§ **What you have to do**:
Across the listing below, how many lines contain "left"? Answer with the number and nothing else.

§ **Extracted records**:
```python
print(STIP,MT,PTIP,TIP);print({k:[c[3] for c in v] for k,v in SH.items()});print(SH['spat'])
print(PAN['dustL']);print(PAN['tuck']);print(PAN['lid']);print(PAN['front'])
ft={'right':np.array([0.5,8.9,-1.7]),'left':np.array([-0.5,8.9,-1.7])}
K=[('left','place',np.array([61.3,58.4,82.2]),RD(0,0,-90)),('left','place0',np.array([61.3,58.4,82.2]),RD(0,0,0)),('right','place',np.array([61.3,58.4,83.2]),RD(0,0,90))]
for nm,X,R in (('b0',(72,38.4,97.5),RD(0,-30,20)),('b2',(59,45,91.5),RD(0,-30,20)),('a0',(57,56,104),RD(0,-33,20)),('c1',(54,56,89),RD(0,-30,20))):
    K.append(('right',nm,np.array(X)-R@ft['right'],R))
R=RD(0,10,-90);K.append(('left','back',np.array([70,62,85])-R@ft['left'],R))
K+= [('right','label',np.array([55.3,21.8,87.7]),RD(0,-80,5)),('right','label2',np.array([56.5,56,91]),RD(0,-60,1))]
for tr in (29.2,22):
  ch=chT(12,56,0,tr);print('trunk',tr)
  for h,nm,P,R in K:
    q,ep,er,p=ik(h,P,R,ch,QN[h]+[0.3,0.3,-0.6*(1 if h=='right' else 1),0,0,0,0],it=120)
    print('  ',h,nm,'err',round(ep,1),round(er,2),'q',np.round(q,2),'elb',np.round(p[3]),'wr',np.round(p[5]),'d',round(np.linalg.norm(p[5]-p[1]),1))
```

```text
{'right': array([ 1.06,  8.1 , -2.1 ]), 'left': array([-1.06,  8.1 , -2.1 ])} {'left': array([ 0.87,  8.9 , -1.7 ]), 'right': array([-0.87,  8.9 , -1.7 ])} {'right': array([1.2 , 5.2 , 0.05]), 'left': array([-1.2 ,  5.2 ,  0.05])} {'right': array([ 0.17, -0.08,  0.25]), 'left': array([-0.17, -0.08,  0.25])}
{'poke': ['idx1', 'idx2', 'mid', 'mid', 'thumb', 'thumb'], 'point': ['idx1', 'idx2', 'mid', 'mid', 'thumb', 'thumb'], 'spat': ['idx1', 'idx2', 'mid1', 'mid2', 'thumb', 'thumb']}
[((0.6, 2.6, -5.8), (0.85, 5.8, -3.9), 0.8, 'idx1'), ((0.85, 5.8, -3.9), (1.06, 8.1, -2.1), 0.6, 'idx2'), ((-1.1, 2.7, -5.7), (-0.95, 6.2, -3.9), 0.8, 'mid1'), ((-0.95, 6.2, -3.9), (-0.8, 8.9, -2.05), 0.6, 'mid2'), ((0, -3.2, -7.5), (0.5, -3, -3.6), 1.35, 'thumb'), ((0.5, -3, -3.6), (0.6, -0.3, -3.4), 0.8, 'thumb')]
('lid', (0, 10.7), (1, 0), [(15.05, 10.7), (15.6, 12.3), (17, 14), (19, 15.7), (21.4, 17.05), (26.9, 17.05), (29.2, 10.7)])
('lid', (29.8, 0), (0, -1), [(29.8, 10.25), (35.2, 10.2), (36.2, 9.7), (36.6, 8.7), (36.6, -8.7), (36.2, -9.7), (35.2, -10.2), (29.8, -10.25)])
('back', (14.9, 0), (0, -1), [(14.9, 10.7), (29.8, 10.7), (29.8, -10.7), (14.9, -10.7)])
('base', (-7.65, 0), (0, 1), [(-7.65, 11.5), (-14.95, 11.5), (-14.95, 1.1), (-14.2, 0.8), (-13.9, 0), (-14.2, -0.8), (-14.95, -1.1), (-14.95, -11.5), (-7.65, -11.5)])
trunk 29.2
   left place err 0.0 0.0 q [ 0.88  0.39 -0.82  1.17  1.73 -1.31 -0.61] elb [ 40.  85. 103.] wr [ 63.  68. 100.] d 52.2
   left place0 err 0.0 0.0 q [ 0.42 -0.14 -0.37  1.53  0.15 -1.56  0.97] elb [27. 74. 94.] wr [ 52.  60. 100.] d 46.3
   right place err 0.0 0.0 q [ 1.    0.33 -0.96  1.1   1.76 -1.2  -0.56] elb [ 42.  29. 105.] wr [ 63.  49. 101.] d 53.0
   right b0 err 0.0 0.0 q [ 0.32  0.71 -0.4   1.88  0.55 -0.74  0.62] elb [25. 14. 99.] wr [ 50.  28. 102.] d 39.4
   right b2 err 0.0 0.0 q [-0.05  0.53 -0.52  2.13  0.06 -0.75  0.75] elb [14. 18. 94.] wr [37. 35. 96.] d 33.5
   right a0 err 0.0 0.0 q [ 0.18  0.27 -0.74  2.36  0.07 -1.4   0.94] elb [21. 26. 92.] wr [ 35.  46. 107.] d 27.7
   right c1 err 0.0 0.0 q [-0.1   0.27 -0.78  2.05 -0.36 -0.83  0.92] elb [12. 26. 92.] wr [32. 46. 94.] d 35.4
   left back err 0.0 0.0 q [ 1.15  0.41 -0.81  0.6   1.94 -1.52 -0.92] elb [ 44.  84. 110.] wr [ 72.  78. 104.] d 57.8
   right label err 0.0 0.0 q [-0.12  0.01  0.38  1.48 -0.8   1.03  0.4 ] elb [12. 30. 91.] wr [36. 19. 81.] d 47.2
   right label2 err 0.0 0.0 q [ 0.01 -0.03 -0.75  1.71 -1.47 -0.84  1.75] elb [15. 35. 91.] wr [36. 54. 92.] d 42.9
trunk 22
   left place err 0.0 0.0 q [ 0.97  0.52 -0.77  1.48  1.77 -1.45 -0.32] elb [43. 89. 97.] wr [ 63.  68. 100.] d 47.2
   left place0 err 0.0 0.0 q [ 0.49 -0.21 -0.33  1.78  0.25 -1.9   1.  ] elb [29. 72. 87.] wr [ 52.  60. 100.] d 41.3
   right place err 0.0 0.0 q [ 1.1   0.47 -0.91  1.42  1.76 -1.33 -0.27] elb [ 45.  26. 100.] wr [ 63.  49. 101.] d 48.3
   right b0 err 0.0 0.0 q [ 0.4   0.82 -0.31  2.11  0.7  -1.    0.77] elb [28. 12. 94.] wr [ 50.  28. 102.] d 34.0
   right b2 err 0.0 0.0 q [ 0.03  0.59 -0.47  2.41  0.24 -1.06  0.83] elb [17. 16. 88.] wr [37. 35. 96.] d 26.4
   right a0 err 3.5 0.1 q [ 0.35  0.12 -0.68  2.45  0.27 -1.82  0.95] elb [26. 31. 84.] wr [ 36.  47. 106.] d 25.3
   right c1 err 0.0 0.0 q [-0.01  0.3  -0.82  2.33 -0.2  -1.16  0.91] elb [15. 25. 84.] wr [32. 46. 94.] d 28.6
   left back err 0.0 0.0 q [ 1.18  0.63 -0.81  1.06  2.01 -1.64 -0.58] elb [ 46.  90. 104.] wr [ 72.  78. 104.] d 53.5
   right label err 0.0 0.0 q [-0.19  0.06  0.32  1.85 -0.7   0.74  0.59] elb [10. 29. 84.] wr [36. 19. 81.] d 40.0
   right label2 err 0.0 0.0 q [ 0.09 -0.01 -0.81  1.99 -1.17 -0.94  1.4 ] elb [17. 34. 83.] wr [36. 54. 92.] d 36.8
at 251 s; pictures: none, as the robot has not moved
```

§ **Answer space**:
10